36Cette sagesse dans la vie pourrait ne pas se reporter dans l’œuvre, qui se donne un autre public ; elle nous interdit cependant de trop spéculer sur la peur du monde. D’ailleurs, le chapitre trouve un étrange argument, bien éloigné des Veillées instructives et amusantes. En effet, si Sophie pousse Marguerite à sortir de l’enclos, c’est sans doute pour éprouver un sentiment de liberté, mais plus encore pour exercer à sa façon la charité. Impressionnée par l’aventure de Françoise et de Lucie, elle a senti le bonheur de faire le bien, mais voudrait l’exercer toute seule pour en tirer tout le mérite. On lui a parlé de la mère Toutain, qui couche dans un four, sur de la fougère, de l’autre côté de la forêt, et c’est le prétexte de cette escapade secrète qu’elle justifie à Marguerite par un souci de discrétion : « parce que j’ai entendu dire l’autre jour à ta maman qu’il ne faut pas s’enorgueillir du bien qu’on fait, et qu’il faut se cacher pour ne pas en recevoir des éloges. »

37On voit comment l’auteur complique un motif originellement des plus simplistes, en suggérant un pittoresque de la misère, – de l’ordre d’un certain réalisme à la Champfleury –, mais surtout en y entremêlant une question spirituelle, une mise en garde adressée à l’esprit simple et charitable, qui se complaît dans sa simplicité. Mise en garde dirigée vers la comtesse elle-même, vers ses lecteurs, vers le critique, qui fait d’un épisode un texte étoilé, tenant divers propos en même temps, sans toujours les mener jusqu’à leur terme, puisque nous ne saurons rien de cette mère Toutain.

Notes de bas de page

1 Ma chère maman, in Le Grand Album Comtesse de Ségur, p. 72.
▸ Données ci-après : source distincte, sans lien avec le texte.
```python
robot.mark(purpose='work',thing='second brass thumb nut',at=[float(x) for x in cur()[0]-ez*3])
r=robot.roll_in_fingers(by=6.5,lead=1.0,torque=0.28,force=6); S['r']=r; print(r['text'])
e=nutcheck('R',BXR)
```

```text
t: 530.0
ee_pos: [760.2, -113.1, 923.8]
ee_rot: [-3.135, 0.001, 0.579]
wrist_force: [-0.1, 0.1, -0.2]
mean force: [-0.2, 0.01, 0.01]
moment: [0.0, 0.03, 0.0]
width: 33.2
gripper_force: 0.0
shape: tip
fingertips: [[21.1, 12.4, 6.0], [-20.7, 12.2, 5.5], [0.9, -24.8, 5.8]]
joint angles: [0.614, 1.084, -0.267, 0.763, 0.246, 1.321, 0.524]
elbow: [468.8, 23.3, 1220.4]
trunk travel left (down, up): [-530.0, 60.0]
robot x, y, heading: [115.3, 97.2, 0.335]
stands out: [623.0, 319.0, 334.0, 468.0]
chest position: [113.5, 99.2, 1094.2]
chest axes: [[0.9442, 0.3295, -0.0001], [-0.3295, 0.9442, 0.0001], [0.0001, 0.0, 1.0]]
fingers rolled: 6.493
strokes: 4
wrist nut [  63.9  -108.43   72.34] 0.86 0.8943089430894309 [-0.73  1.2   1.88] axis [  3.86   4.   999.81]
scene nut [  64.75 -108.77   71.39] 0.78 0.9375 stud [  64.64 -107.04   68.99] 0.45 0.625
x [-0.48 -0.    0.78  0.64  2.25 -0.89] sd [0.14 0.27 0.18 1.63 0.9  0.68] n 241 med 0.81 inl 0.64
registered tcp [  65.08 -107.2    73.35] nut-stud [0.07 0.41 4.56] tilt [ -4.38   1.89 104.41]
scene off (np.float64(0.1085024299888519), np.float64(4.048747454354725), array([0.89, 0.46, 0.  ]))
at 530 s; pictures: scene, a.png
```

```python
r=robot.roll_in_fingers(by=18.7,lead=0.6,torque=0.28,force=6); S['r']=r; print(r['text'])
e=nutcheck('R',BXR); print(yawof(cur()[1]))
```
2 Carl-Gustav Nieritz est un maître d’école qui a connu le succès avec de nombreux récits rassemblés dans sa « Bibliothèque des Enfants ». En France, on les trouve chez de nombreux éditeurs, notamment Belin-Prieur et Morizot, mais la librairie Hachette n’a pas donné suite à la suggestion de la comtesse.

3 En 1998, le catalogue de la librairie Godon à Lille proposait les 16 volumes in 8 du Lycée ou Cours de Littérature Ancienne et Moderne de La Harpe, chaque tome portant sur le faux-titre le cachet-ex libris du comte de Ségur, les Nouettes, Orne.

4 Voir la liste dans Les Rostopchine (p. 53-54), de Marthe de Hédouville, retranscrite avec plusieurs erreurs sur les noms d’auteurs, (ainsi Fox pour Foa).

5 Lettres 15 et 19, Lettres à son éditeur.

6 Laura Kreyder, « Les Incivilités puériles d’un âne », L’Orne de la comtesse de Ségur, Fiction, réalité, Tome 2.

7 Lettres de la comtesse de Ségur, lettre du 14 août 1859.